審査官との面接においてアボットの代理人は、「(審査官に対し)(先行技術が)全血用に設計された活性電極は、保護膜を必要とすることを教示していると」指摘した。そこで、審査官はアボットが発明の時点において、そのような膜が(全血には)不可欠であったことを示す宣誓供述書または他の証拠を提出すれば、先行技術による拒絶を撤回することに同意した。

この同意に従い、アボットはUSPTOに対し、膜のないセンサーに関する先行技術中の文言は、全血を包含するように解釈されるべきでなく、当業者であれば「全血サンプルに使用する場合、酵素と媒体により構成される活性電極には保護膜が必要と感じただろう」とする専門家証言を提出した。

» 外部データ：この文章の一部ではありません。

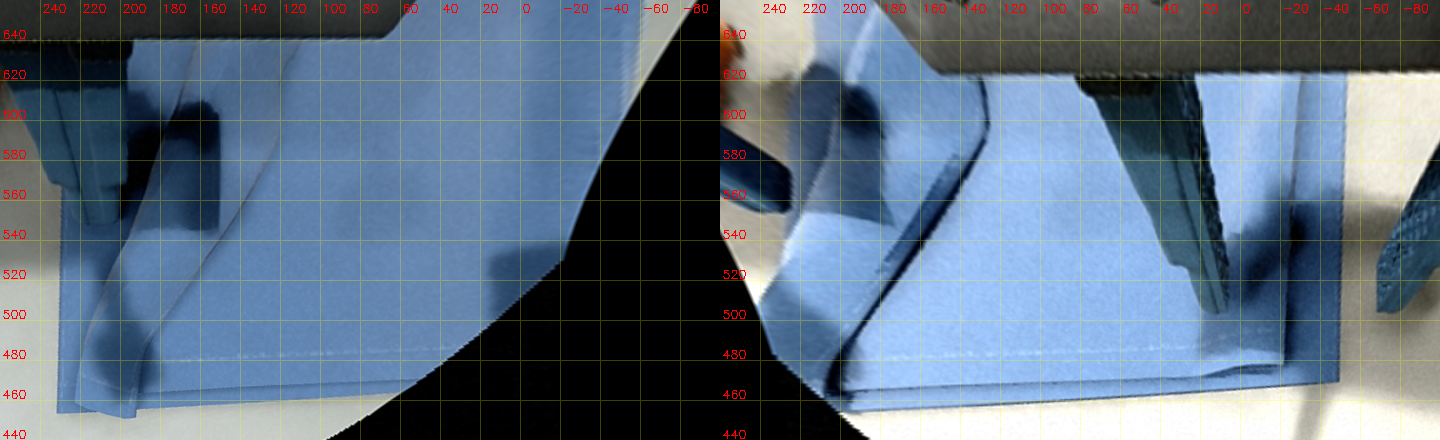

しかしながら、地方裁判所によって認定され、CAFCによって言及されたように、アボットはヨーロッパ特許庁(以下、EPO)に対し、係争中の米国特許の対応ヨーロッパ出願に関連して、先行技術の教示に関し直接的に矛盾すると思われる説明を行い、その上、アボットはUSPTOに対し、それらの矛盾した説明を開示しなかった。

例えば、アボットの専門家はEPOに対し、全血用であれば膜は任意とされること、及び「好ましくは生体内測定に用いられる、係争中の特許権における保護膜の目的は、使用中に粒子が抜け落ちる(原文のまま)ことを防止するための安全な測定であり、基板に対する浸透性の制御ではない」ことは「絶対的に明らか」であると主張した(CAFCの強調)。

CAFCは、アボットがそのような矛盾した供述をUSPTOの審査官に差し控えたことは、USPTOに対する出願人の誠実義務の甚だしい違反であると認定した。すなわち、「重要でないとの理由で、審査官にEPOでの供述、USPTOに対するアボットの説明と全く正反対の供述を与えないことは、開示義務を骨抜きにする。更に、もし仮に、実際そうではないが、これが結審した事件であると見なされたら、我々は、開示義務は問題となっている資料が出願人によって差し控えられるのではなく、むしろ審査官に提出されるべきであることを要求していると繰り返し強調する」としたのである。

CAFCは更に、欺く意図があったとした地方裁判所の判決を支持する実質的な証拠を認め、よって、アボットの特許権は不正行為のために行使不可能であるとする地方裁判所の判決を支持した。

この事件は、様々な法域においてなされる供述がお互いに一致するようにするため、同じまたは類似する主題に関連する特許権の世界的な審査における協調の重要さを明らかにした。この事件は更に、審査における米国審査官に対する完全な資料情報開示の重要性を強調している。